In the Long Island community of Mineola, N.Y., Jewish residents will gather at the local Chabad-Lubavitch center the morning of April 8 for a large birkat hachama ceremony, to be followed by the burying of the Chabad Sunshine Time Capsule. If all goes according to plan, the capsule, which will hold cards prepared by students from the center’s Hebrew School, won’t be unearthed until the next Blessing of the Sun ceremony, in the year 2037.

“Our entire community is excited about the time capsule,” said attorney Michael Soshnick. “This is just another example of our Rabbi Anchelle Perl thinking out of the box.”

Soshnick has been commissioned to compose a prayer for world peace to be inserted into the capsule, which will also contain pictures of the current Israeli and U.S. leaders, President Barack Obama and Prime Minister Binyamin Netanyahu.

According to Perl, he didn’t have to look far for a unique way to make the Blessing of the Sun more memorable for congregants.

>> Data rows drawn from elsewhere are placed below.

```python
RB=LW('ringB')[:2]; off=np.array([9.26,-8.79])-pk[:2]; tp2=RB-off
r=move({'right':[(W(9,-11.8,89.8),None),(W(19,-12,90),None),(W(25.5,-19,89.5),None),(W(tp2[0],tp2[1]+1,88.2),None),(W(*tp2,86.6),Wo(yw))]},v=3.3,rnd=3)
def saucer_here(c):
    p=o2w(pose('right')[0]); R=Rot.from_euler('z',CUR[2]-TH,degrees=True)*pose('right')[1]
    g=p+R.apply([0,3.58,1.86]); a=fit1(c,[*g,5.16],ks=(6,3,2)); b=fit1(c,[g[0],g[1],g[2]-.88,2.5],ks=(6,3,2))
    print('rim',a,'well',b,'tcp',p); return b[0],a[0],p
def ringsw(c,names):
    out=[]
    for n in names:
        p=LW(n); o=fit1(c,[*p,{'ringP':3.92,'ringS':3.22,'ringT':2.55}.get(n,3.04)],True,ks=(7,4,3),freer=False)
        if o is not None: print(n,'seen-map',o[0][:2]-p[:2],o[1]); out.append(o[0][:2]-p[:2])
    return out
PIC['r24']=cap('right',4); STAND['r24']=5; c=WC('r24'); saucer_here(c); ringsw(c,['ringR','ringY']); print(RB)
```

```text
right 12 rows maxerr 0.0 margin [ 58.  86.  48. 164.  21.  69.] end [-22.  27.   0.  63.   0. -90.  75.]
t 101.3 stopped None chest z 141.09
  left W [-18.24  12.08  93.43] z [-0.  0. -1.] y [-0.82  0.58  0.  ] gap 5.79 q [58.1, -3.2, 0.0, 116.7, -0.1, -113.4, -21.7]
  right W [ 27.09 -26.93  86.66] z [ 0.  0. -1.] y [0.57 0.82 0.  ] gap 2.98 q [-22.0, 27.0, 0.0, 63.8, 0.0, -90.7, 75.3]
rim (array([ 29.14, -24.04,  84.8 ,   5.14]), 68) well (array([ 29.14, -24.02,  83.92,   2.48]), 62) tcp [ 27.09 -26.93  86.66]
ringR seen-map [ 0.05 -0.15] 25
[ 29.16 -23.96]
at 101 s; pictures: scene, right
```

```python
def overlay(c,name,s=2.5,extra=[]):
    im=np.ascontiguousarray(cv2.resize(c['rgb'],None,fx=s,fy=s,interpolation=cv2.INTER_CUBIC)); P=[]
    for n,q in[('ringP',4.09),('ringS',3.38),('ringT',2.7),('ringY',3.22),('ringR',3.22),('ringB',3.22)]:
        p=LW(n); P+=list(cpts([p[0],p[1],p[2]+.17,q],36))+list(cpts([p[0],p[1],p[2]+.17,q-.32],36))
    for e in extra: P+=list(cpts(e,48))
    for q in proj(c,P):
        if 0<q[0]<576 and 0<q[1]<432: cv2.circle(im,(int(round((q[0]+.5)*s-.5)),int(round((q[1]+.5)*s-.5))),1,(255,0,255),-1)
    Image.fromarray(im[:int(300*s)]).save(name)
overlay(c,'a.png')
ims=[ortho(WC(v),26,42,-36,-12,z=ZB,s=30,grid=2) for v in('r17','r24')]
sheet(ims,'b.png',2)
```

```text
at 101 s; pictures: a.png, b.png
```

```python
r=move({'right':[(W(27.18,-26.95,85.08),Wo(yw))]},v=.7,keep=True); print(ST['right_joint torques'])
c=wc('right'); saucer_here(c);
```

“I got the idea from a local Jewish author, who wrote a beautiful book geared for children on birkat hachama and includes this capsule idea,” he said.

Rabbi Anchele Perl holds the Chabad Sunshine Time Capsule.
Rabbi Anchele Perl holds the Chabad Sunshine Time Capsule.

Locally Inspired

The author, Sandy Wasserman, was a Jewish day school teacher back in 1981, when she buried a time capsule with her third-grade class. In writing her book, she drew on that experience for material.

Over at Perl’s Hebrew School this past Sunday, students learned about the once-in-28-years ceremony and through around ideas of what to include in their time capsule. School director Devorah Layeh Kosofsky said that teachers stressed the importance of making positive resolutions and thinking about how they’d like to be living their Jewish lives almost three decades from now. Younger students focused on writing comments of appreciation for the wonders of the world.

The goal of the project, said Kosofsky, is to make the Blessing of the Sun “very understandable, and at the same time, to leave our students with a meaningful message of this unique phenomenon.”

For her part, Kosofsky remembers her last Blessing of the Sun, which she attended at Lubavitch World Headquarters in Brooklyn, N.Y., with her second-grade classmates.

“Children were definitely active and happy participants at that very unique experience,” she said of that historic gathering, which was presided over by the Rebbe, Rabbi Menachem M. Schneerson, of righteous memory.

In Mineola, organizers are hoping that the time capsule, in its own way, can also be a memorable experience for children and adults.

“Everyone is invited to contribute,” said Perl.

Wasserman said that a time capsule can bind a community together, and provide a focal point for introspection.

“We all wish to keep snippets of our lives to pass on, whether it be in photos or artifacts,” said Wasserman. “When a time capsule is created, it forces us to be selective about what is important to each of us, whether on a personal level or a community level.”